Saturday, June 15, 2013

What Is The Government’s Agenda?



By Paul Craig Roberts | Institute for Political Economy 



It has been public information for a decade that the US government secretly, illegally, and unconstitutionally spies on its citizens. Congress and the federal courts have done nothing about this extreme violation of the US Constitution and statutory law, and the insouciant US public seems unperturbed.

In 2004 a whistleblower informed the New York Times that the National Security Agency (NSA) was violating the Foreign Intelligence Surveillance Act (FISA) by ignoring the FISA court and spying on Americans without obtaining the necessary warrants. The corrupt New York Times put the interests of the US government ahead of those of the American public and sat on the story for one year until George W. Bush was safely reelected.

By the time the New York Times published the story of the illegal spying one year later, the law-breaking government had had time to mitigate the offense with ex post facto law or executive orders and explain away its law-breaking as being in the country’s interest.

Last year William Binney, who was in charge of NSA’s global digital data gathering program revealed that NSA had everyone in the US under total surveillance. Every email, Internet site visited and phone call is captured and stored. In 2012 Binney received the Callaway Award for Civic Courage, an annual award given to those who champion constitutional rights at risk to their professional and personal lives.

There have been a number of whistleblowers.
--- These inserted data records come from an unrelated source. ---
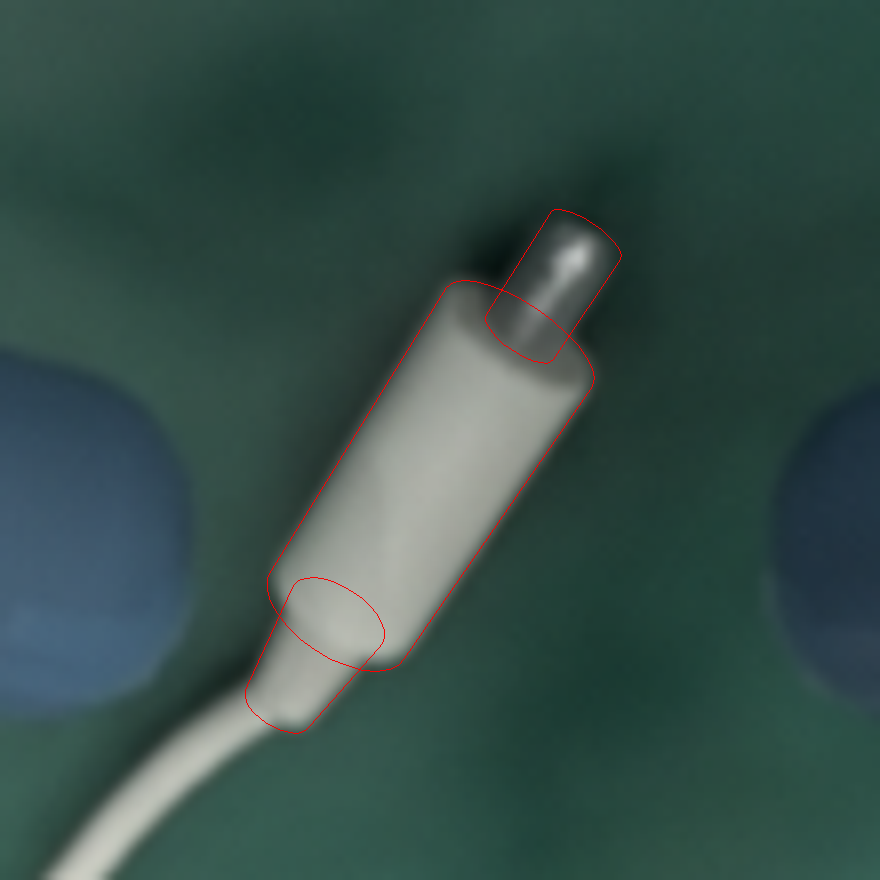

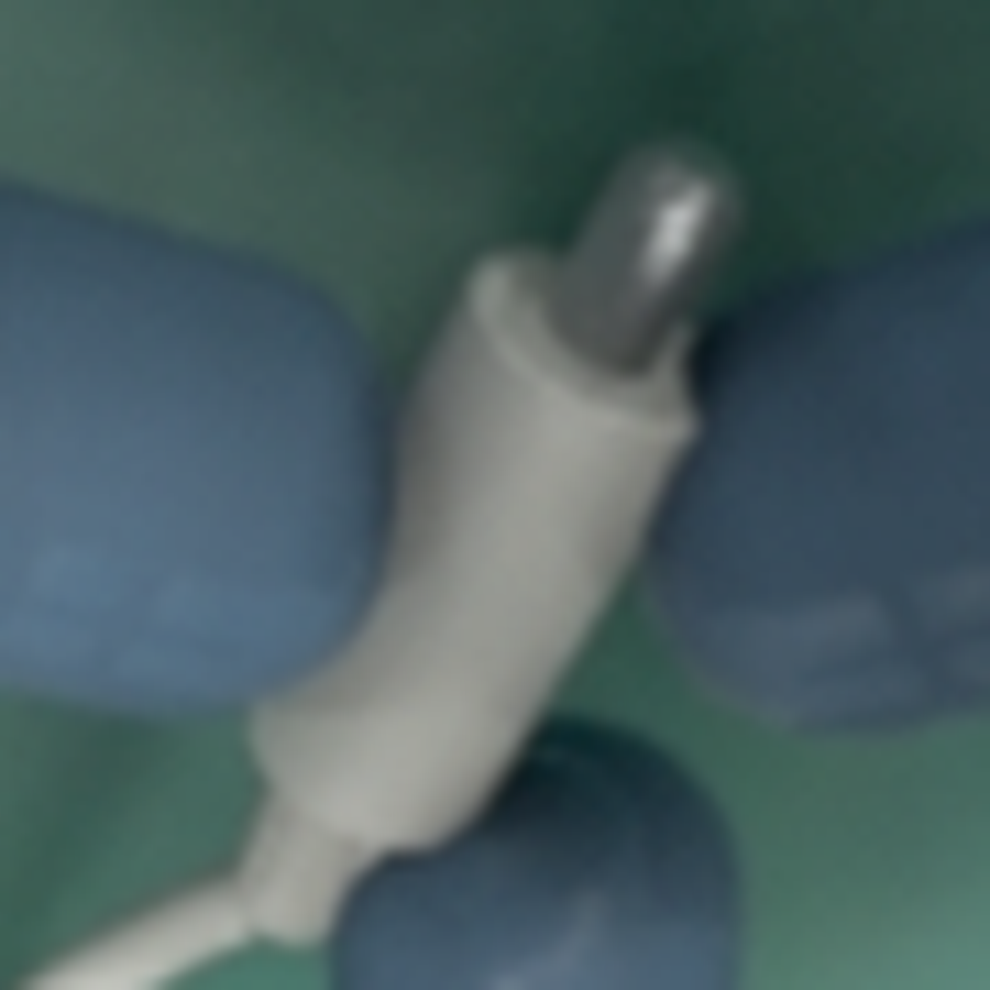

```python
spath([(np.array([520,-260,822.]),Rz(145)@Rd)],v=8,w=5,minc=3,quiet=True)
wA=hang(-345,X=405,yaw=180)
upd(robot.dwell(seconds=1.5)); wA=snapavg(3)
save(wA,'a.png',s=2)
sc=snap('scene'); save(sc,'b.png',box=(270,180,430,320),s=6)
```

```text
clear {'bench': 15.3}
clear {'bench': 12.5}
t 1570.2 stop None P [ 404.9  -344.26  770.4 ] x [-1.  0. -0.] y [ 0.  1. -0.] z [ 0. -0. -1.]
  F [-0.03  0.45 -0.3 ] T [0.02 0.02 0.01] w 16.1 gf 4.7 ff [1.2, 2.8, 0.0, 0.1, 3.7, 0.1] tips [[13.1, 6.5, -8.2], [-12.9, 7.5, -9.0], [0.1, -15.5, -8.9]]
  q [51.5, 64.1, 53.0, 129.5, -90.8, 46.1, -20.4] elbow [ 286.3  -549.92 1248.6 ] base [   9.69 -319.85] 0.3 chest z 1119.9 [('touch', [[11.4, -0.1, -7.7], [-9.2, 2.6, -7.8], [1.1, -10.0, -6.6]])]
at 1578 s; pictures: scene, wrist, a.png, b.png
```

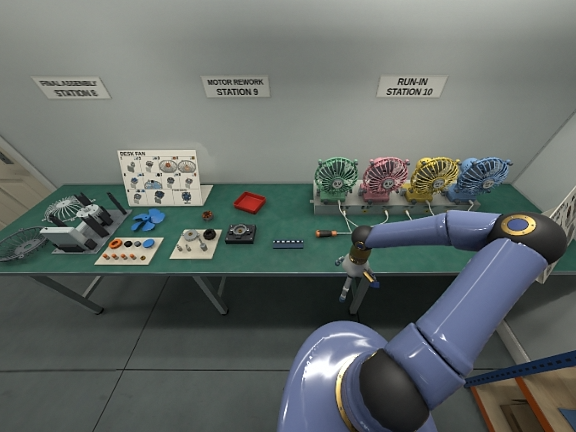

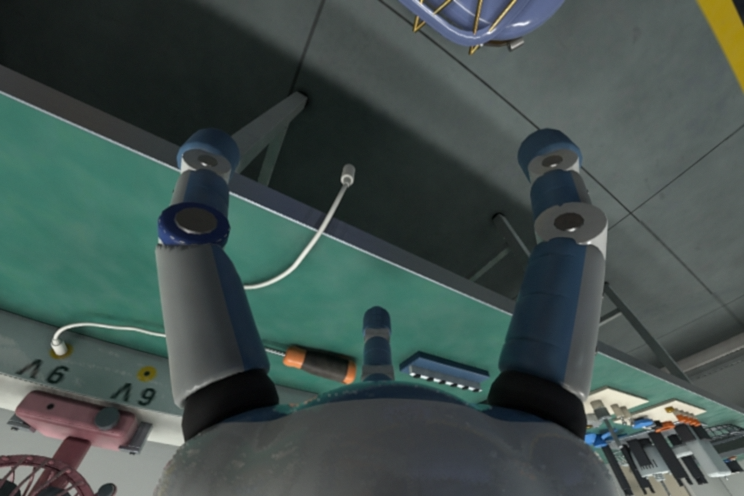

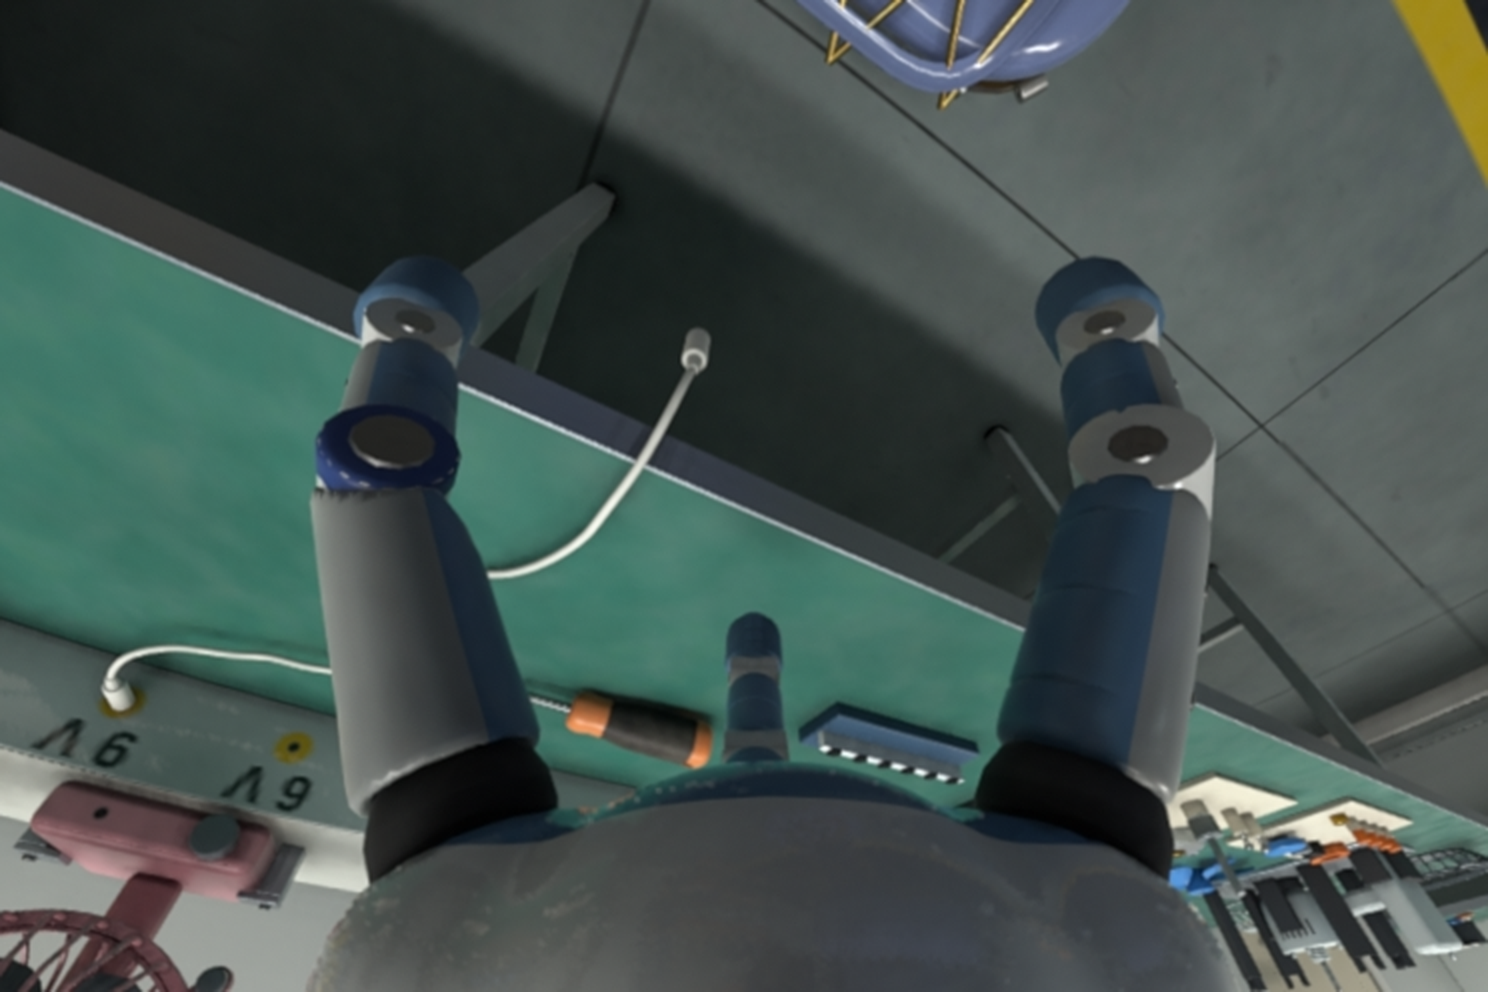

For example, in 2006 Mark Klein revealed that AT&T had a secret room in its San Francisco office that NSA used to collect Internet and phone-call data from US citizens who were under no suspicion.
http://www.pbs.org/wgbh/pages/frontline/homefront/interviews/klein.html

The presstitute media handled these stories in ways that protected the government’s lawlessness from scrutiny and public outrage. The usual spin was that the public needs to be safe from terrorists, and safety is what the government is providing.

The latest whistle blower, Edward Snowden, has sought refuge in Hong Kong, which has a better record of protecting free speech than the US government. Snowden did not trust any US news source and took the story to the British newspaper, the Guardian.

There is no longer any doubt whatsoever that the US government is lawless, that it regards the US Constitution as a scrap of paper, that it does not believe Americans have any rights other than those that the government tolerates at any point in time, and that the government has no fear of being held accountable by the weak and castrated US Congress, the sycophantic federal courts, a controlled media, and an insouciant public.

Binney and Snowden have described in precisely accurate detail the extreme danger from the government’s surveillance of the population. No one is exempt, not the Director of the CIA, US Army Generals, Senators and Representatives, not even the president himself.

Anyone with access to a computer and the Internet can find interviews with Binney and Snowden and become acquainted with why you do have very much indeed to fear whether or not you are doing anything wrong.